I’d yell and yell and yell some more. I never did find the right key to anything, but I never stopped trying. After a while, they took the knob off the radio. Later, they took the radio and left the knob.
One day, my aunt Agnes asked me what I wanted for my birthday. I told her cheese.
After I finished the cheese, she asked me if I wanted anything else. I told her I wanted a trumpet.

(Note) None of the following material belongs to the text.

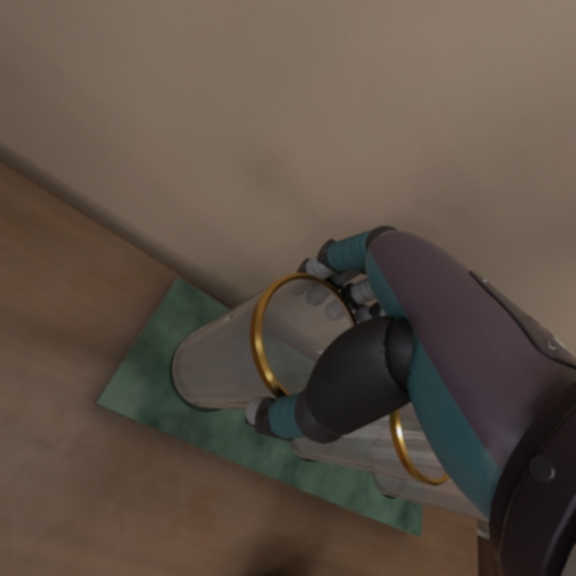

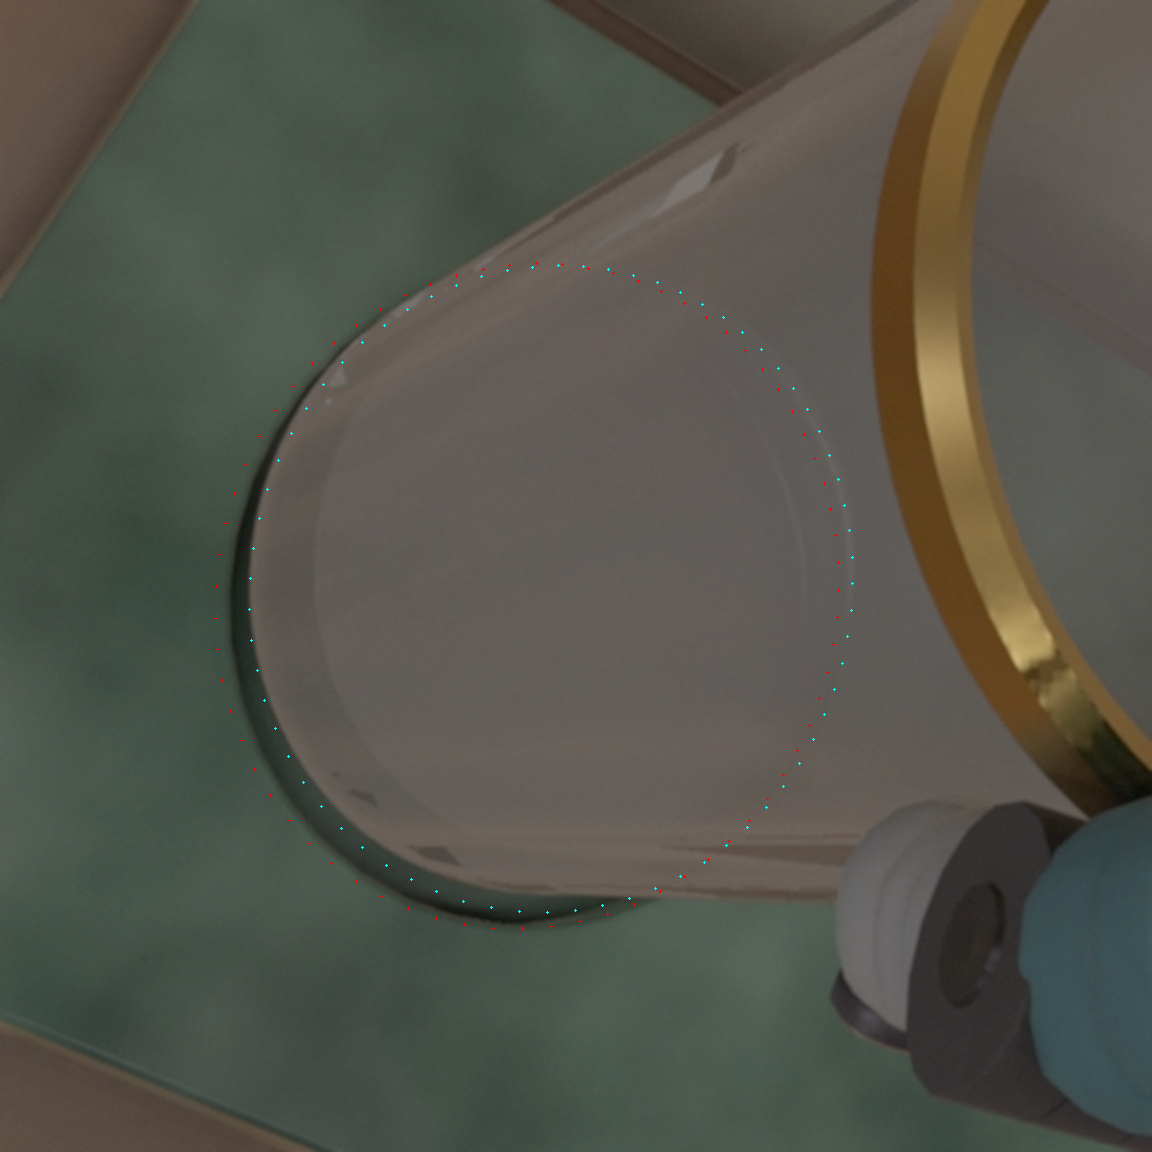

She laughed and said, “Little Man, if you had asked me for the trumpet first, I would’ve had just enough money to buy one. Cheese is expensive these days.”
Thirty-two years later, she asked me that same question. I was thinking trumpet, but I said cheese again.
I sat on the porch eating my gruyère. I couldn’t complain. The cheese was good and even more expensive than it had been three decades ago. Just as I was getting ready to scream out a rendition of St. James Infirmary, a scrap metal truck barreled around the corner and nearly crashed into the steps of my aunt’s house.
It kicked up such a storm of dust! The old rickety truck rocked itself steady and sped down the road with a clankity clank. When the dust cleared, I noticed something had fallen out of it. Bless my soul, it was a trumpet. And I still had a little bit of cheese left too. It was kind of like that saying about having your cake and eating it too, although I never tried to play a piece of cake. I grabbed the trumpet out of the road and ran to the radio.
CHAPTER 2
I played that trumpet for days at a time, not even stopping for the smallest amount of cheddar. Not for swiss. Not for gouda.
I played that horn till my lips bled. I played it till most of my teeth fell out. I played it till I fractured my jaw in three places. Then I met Old Joe.
Old Joe was walking by the porch one day while I was playing my heart out. More blood than usual was running down my cheeks.
“Wrong way, Suskind,” he said.
I stopped playing and looked up at him. He was blocking the noon day sun and around his head was a halo of light. He looked just like an angel. Or an eclipse.
“How’s that?” I asked, squinting to see anything.
“You’re holding it the wrong way, Suskind. You blow into the little end.”
I had found my mentor.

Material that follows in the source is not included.